Keterlibatan Indonesia dalam misi perdamaian internasional telah berlangsung selama lebih dari enam dekade sejak pertama kali mengirimkan pasukan pada 1957.

Pengiriman pertama dilakukan melalui United Nations Emergency Force (UNEF) di Sinai, Mesir.

Sejak saat itu, Indonesia telah mengirimkan lebih dari 60.000 personel pasukan pemelihara perdamaian ke berbagai wilayah dunia.

Tugas dalam misi perdamaian juga menghadapkan personel Indonesia pada berbagai risiko di wilayah konflik.

Pada periode Maret-April 2026, empat anggota pasukan perdamaian Indonesia yang bertugas dalam United Nations Interim Force in Lebanon (UNIFIL) gugur dalam rangkaian insiden di Lebanon.

Risiko tersebut tidak mengurangi komitmen Indonesia untuk terus berkontribusi terhadap upaya pemeliharaan perdamaian PBB.

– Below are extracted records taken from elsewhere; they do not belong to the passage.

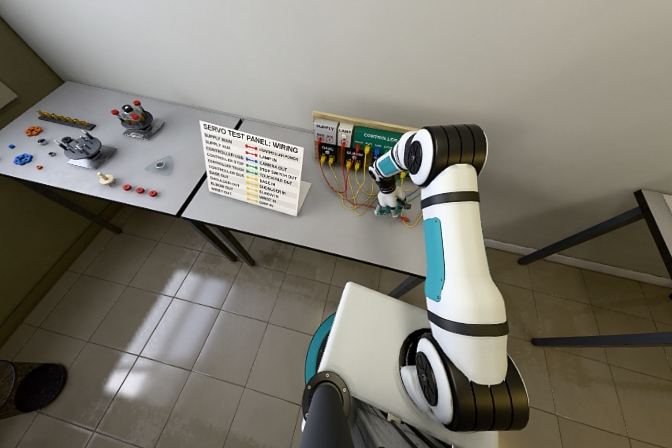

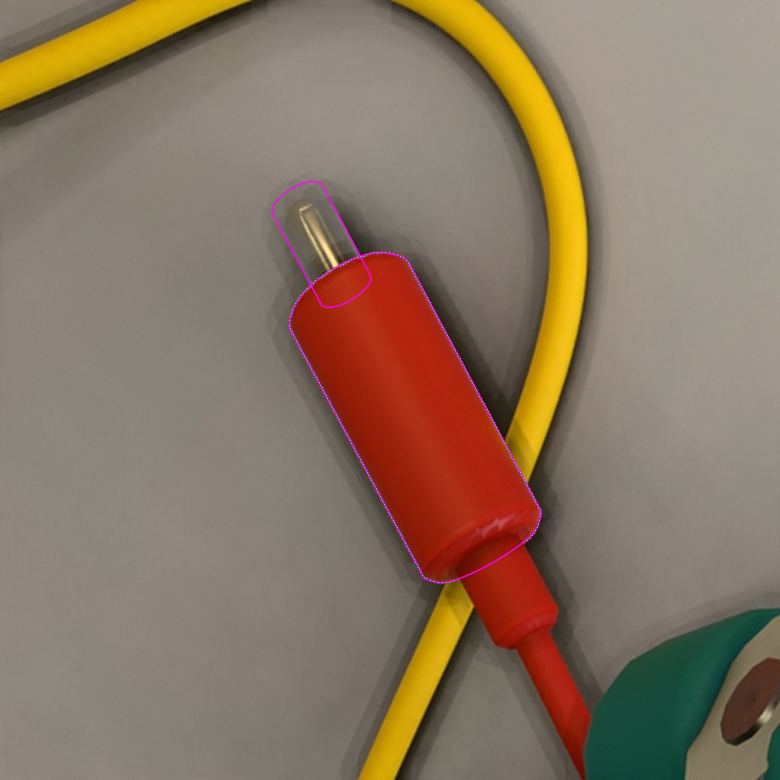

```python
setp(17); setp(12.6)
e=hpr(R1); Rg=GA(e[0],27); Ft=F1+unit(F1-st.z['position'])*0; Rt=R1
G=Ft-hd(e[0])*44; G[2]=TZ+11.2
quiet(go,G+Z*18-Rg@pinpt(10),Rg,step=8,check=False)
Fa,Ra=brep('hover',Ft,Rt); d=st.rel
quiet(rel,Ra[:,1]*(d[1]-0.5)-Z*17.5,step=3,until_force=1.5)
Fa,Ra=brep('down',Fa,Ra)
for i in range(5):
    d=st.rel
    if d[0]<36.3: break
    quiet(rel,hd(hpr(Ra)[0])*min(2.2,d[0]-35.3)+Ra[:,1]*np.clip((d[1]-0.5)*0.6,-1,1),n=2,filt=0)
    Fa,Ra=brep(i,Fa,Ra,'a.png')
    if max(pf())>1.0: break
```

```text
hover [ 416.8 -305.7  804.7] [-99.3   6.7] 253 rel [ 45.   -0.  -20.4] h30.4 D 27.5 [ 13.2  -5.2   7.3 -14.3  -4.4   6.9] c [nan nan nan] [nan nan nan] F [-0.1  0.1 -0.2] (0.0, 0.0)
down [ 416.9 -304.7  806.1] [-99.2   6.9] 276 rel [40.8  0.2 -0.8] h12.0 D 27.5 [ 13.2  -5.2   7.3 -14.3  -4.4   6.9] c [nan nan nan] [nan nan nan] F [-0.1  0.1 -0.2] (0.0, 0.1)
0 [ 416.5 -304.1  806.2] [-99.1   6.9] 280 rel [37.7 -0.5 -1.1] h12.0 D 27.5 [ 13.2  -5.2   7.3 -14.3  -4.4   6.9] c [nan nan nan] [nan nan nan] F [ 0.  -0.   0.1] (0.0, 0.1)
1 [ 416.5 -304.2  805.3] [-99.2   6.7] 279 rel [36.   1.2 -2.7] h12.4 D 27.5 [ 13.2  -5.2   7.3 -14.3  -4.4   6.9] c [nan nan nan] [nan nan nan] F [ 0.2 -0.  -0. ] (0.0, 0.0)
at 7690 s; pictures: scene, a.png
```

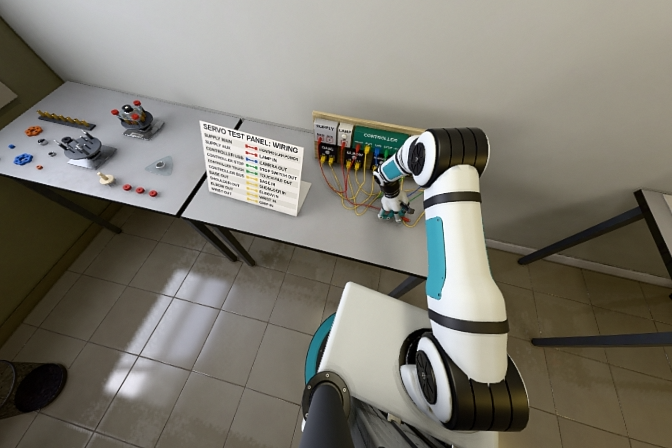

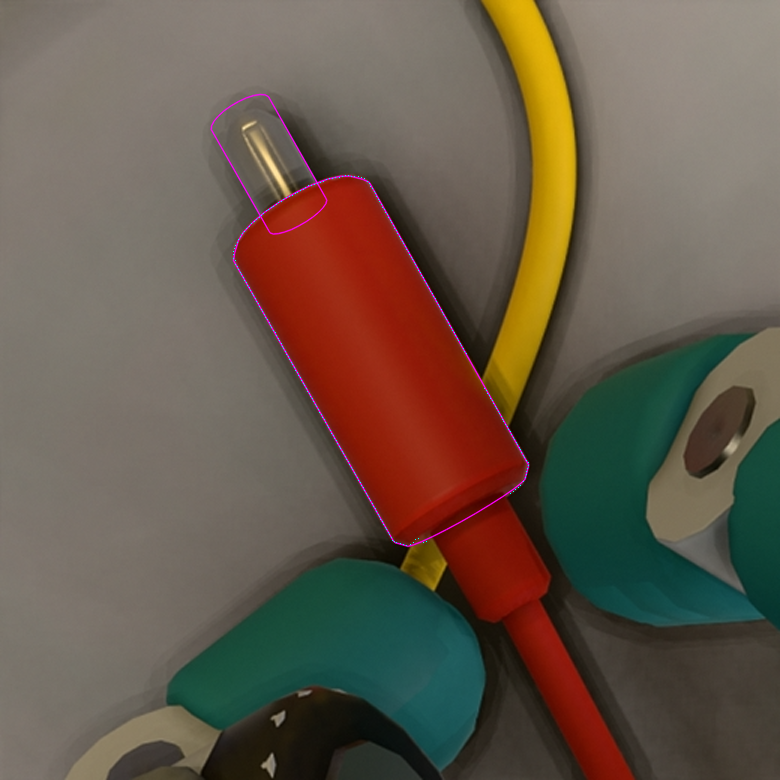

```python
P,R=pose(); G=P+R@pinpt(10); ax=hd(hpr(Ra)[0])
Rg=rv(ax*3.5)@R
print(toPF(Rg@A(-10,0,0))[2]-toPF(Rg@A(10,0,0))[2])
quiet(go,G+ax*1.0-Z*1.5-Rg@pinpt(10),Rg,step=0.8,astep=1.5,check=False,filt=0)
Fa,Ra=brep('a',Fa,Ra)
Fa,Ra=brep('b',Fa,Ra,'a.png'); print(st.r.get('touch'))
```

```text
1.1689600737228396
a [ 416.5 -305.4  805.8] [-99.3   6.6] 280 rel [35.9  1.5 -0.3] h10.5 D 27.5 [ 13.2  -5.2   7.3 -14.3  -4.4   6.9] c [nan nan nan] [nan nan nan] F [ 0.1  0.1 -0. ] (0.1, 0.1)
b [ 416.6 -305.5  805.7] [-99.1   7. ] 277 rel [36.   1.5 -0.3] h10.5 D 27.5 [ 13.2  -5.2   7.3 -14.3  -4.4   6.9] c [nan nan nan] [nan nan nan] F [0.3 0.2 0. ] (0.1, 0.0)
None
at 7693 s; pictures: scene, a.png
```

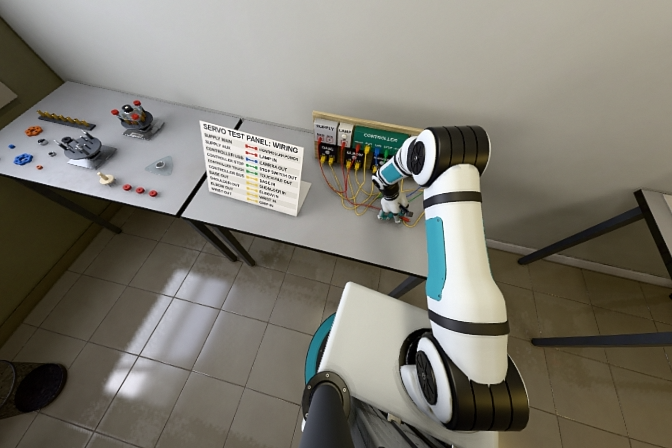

Di tengah dinamika internasional, pasukan penjaga perdamaian PBB tetap memiliki peran penting dalam menjaga perdamaian dan keamanan dunia.

Keberadaan pasukan penjaga perdamaian juga perlu berjalan beriringan dengan penguatan solusi politik dan pembangunan perdamaian pascakonflik untuk mendukung terciptanya perdamaian yang berkelanjutan.